۳۱ فروردین ۱۴۰۳ |۱۰ شوال ۱۴۴۵ | Apr 19, 2024
News ID: 350450
27 November 2017 - 10:15
 Survivor of Egypt mosque attack: I hid under dead bodies

"Even the ambulances came under fire," says survivor of mosque attack. Survivors who spoke are so frightened of Daesh they won't give names. Another survivor said he hid under dead bodies to avoid detection by the gunmen, who were searching the mosque for survivors.

Hawzah News Agency (Cairo, Egypt) - A survivor of the attack on the Egyptian mosque which left 305 people dead said Sunday that he lost nine family members in the massacre.

His father was among those killed at the al Rawdah Sufi Mosque in Bir al-Abed on Friday.

"No one got out of the mosque," said the survivor, who did not want to be named, speaking outside the Ismailia General Hospital, where other family members and friends were recovering from injuries. "The military could hear the gunshots from their unit and they didn't move. Even the ambulances came under fire."

At the hint of criticism, hospital volunteers ushered in an army officer to move out journalists.

 

Some of the gunmen wore masks and at least one was carrying a Daesh flag, the state prosecutor said in a statement. At least 27 children were killed and at least 128 people were injured, the prosecutor added.

Another survivor, who did not want to be named, said he hid under dead bodies to avoid detection by the gunmen, who were searching the mosque for survivors.

 

Wearing a white patch over his eye after being struck by shrapnel, he sat on a sidewalk outside of the emergency room at Suez Canal University Hospital, flanked by his tribesmen.

He lost his brother and nephew during the attack, he said. His son, 14, suffered a broken leg.

 

"I only found out about my son hours later," he said.

Outside the two main hospitals in Ismailia, which is northeast of Cairo and about a two-hour drive from the northern coastal city of Bir Al-Abed, Bedouin men sat on colorful blankets awaiting news of their injured relatives. They do not want to be identified because they're scared of Daesh, who they fear could target their families in the troubled peninsula.

 

"They could kill us," one survivor said.

In Ismailia, the local community rallied to help the victims of the attack. Nine months ago, they also helped Coptic families driven by Daesh from Al-Arish in Sinai.
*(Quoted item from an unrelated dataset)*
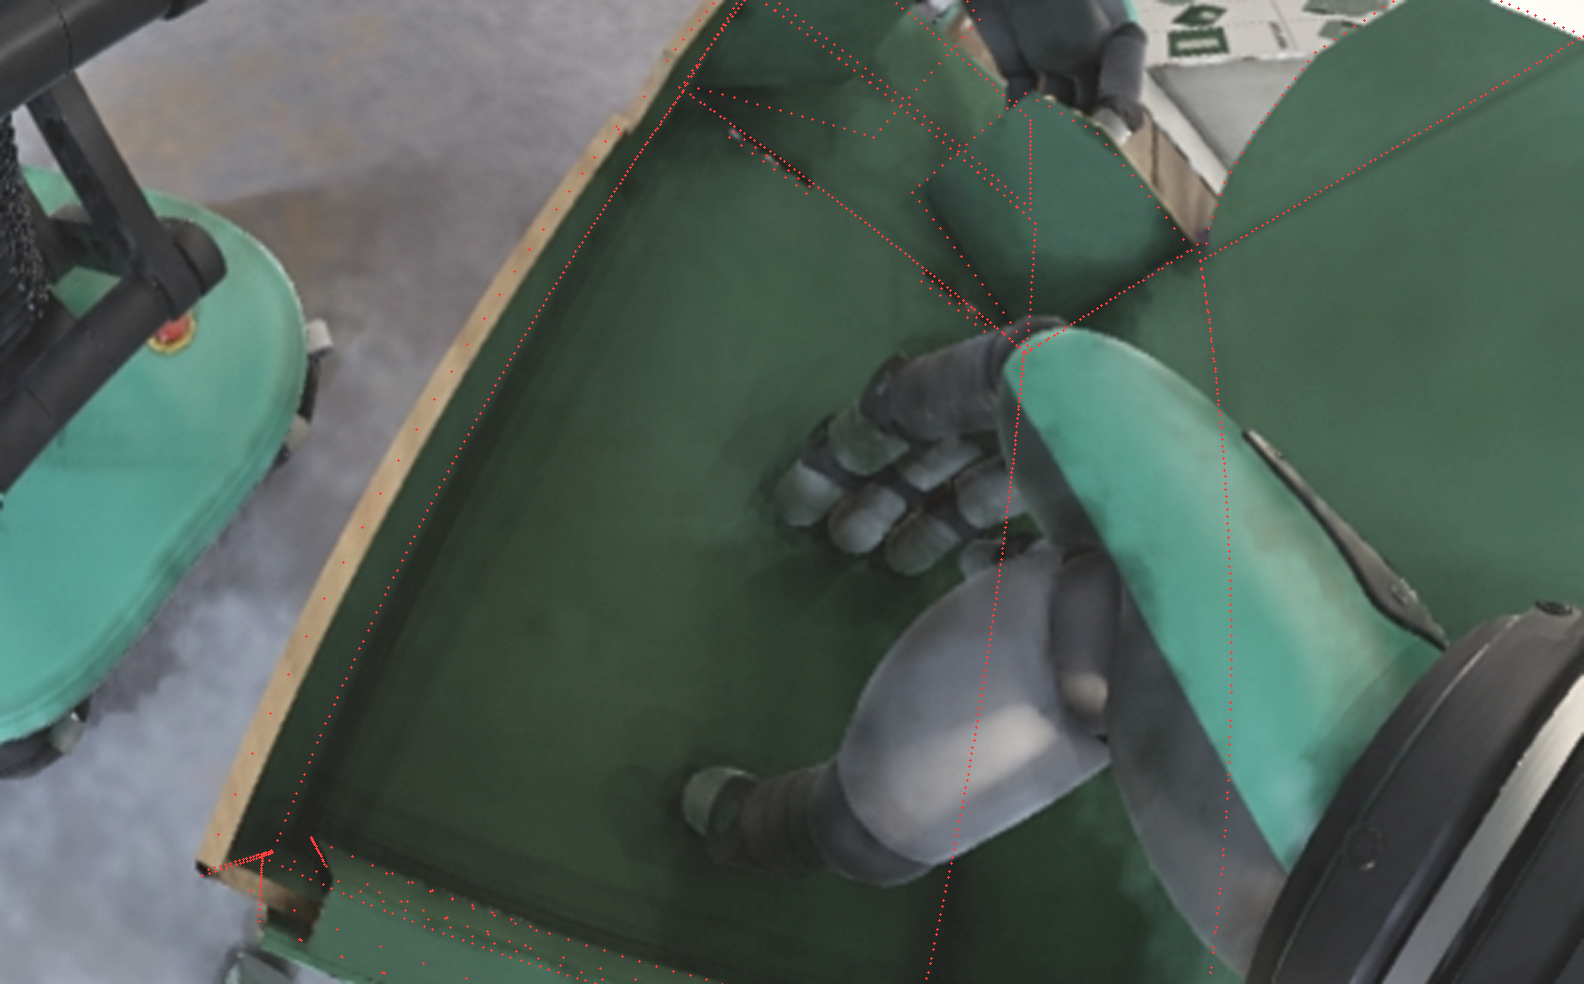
Wessam Hassouna, a local volunteer, said that people had flocked to donate blood, with more than 15,000 bags already collected.

 

Why is the Sinai so dangerous?

The al Rawdah Sufi mosque is known as the birthplace of an important Sufi cleric. Sufism is a mystical branch of Islam that some jihadists consider heretical.

It wasn't immediately clear if that was the reason the mosque was targeted.

The nation has set aside three days of mourning and President Abdel Fattah el-Sisi has ordered the armed forces to build a memorial to those killed at the mosque, a statement on his Facebook page said.

Ahmed El-Tayyeb, the grand imam of Al-Azhar and one of the foremost clerics in Egypt, condemned the "barbaric attack" and said Egyptians would prevail over terrorism with solidarity and determination.

 

Al-Azhar, home to a 1,000-year-old mosque and university, is considered the premier religious authority in Egypt, and El-Tayyeb is a prestigious figure in Sunni Islam. Egypt's Muslim are predominantly Sunni.

Gamal Awad, a senior preacher at the Ministry of Religious Endowments, said the only way to fight terrorists is to kill them.

 

Despite efforts by the ministry to raise awareness through mosques, there is no way to debate terrorists' convictions, he said. "They will kill again."